Stanford e NYU estavam entre os cerca de 20 prestadores de cuidados de saúde atingidos por uma intimação civil “administrativa” em Julho passado, em busca de informações quase idênticas, como parte da ambiciosa campanha de pressão multiagências da administração Trump para despejar registos, roubar milhões em financiamento da Medicaid e de outra forma prejudicar instituições que albergam clínicas para transgéneros em todo o país. o país.

No final daquele Verão, muitas das maiores e mais conhecidas clínicas para jovens trans do país tinham fechado ou reduzido o tratamento, mas deixaram de fornecer bloqueadores da puberdade, hormonas e cirurgia a milhares de pacientes.

“Eles estão fazendo isso para assustar os prestadores de cuidados médicos e os pais que os procuravam e precisavam garantir isso para seus filhos”, disse Jennifer Levi, transgênero e diretora sênior da GLAD Law.

Os pais temiam que o governo pudesse usar os documentos dos seus filhos para retirá-los da custódia. Os médicos temem que possam ser detidos e encarcerados por fornecerem tratamento legal e amplamente aceito a pacientes infantis.

Algumas clínicas, incluindo o actual Centro de Saúde e Desenvolvimento Transjuvenil do Hospital Infantil de Los Angeles, negociaram com o governo federal para redigir informações dos ficheiros que eventualmente entregaram, garantindo que as informações não seriam utilizadas em processos criminais.

Outros foram inocentados em tribunal federal.

Agora, é sobre essas vitórias.

“Eles aumentaram as apostas ao tentarem seguir este processo secreto do grande júri”, disse Levi sobre a administração Trump.

Entre os documentos solicitados pela intimação do Texas estão “registros pessoais completos” de funcionários ou contratados que avaliaram pacientes que buscaram, forneceram ou cobraram por cuidados de afirmação de gênero em hospitais designados, bem como todos os seus supervisores.

As intimações também exigem “documentação suficiente para identificar cada paciente” que recebeu tal atendimento, bem como extensos registros médicos relacionados à doença e ao tratamento.

“A intimação (da NYU) coloca os prestadores de serviços médicos e administradores hospitalares em um processo criminal apenas para fornecer esses cuidados”, disse New York Atty.

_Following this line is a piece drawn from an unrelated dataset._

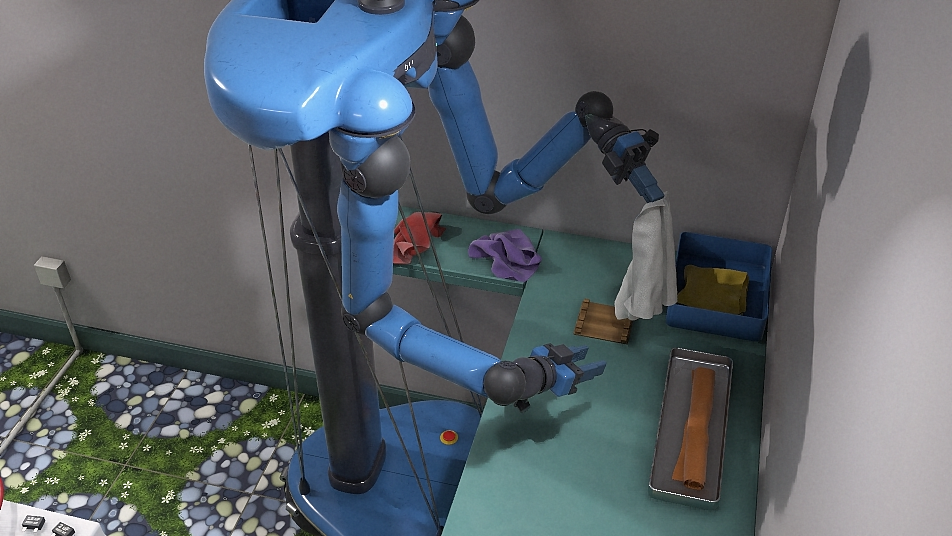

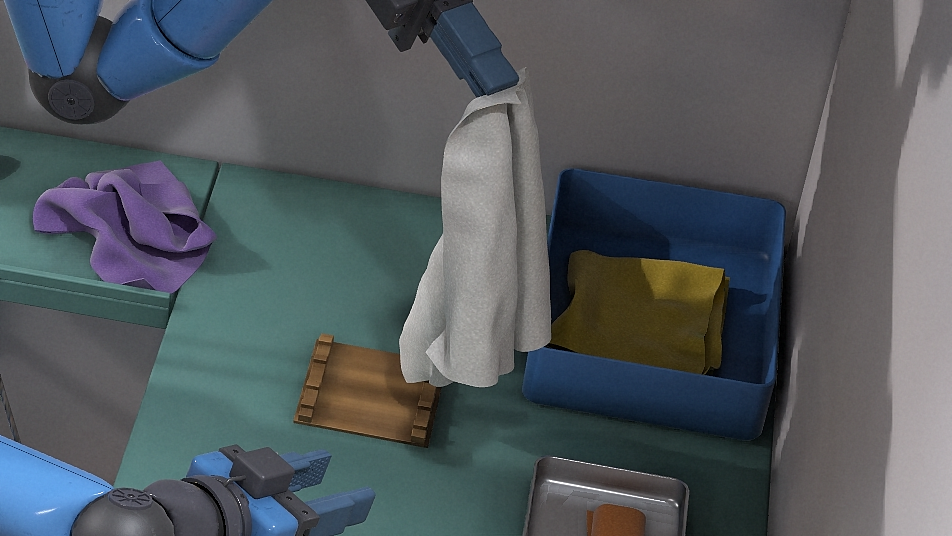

General Letitia James em um breve discurso no Tribunal Distrital dos EUA para o Distrito Norte da Califórnia na quarta-feira. Este documento é assinado por California Atty. General Rob Bonta e 18 parceiros democratas de todo o país.

Em comunicado, o Hospital Infantil de Stanford disse que está “comprometido em cumprir todas as leis, proteger a privacidade dos pacientes que atendemos e fornecer o melhor atendimento possível”.

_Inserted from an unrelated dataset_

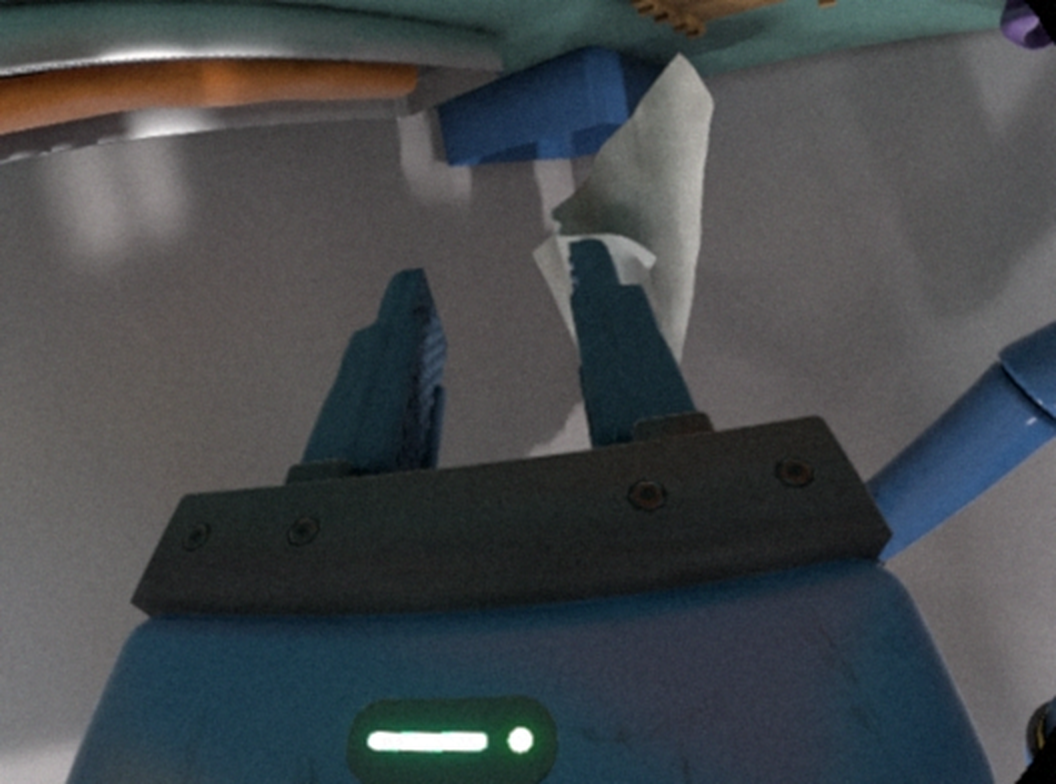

Enquanto isso, o Departamento de Justiça até agora procurou condenar totalmente a história.

Falando no tribunal na terça-feira, o assistente US Atty. John Wollman considerou cuidadosamente a questão da intimação do Texas no centro do processo.

“Obviamente, não podemos dizer nada para confirmar ou negar a existência de uma intimação do grande júri”, disse Wollman. “Qualquer moção para anular esta intimação – presumindo que exista – deve ser levada ao Distrito Norte do Texas.”

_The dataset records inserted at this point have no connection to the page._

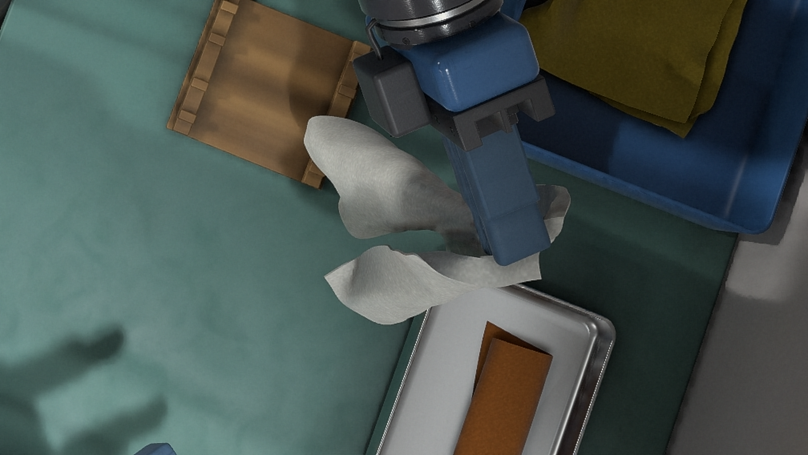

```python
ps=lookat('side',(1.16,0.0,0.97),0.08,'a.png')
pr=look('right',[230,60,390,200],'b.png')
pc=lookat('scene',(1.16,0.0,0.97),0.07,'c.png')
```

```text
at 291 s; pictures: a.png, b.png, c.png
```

O Departamento de Justiça não respondeu às perguntas sobre por que estava investigando o caso no Texas. Mas os críticos apontam que o Distrito Norte do estado tem sido visto como um local privilegiado para contestações jurídicas conservadoras.

“Eles estão procurando fóruns”, disse Minter. “O hospital ‘investigativo’ deles não tem absolutamente nada a ver com o Texas.”

O advogado sublinhou que uma vitória da administração no caso de Stanford poderia abrir futuras investigações sobre tratamentos mais comuns, como o VIH ou o aborto.

“É um exemplo que todos podem usar”, disse ele. “Esta administração está cruzando limites que, uma vez cruzados, são muito difíceis de desfazer”.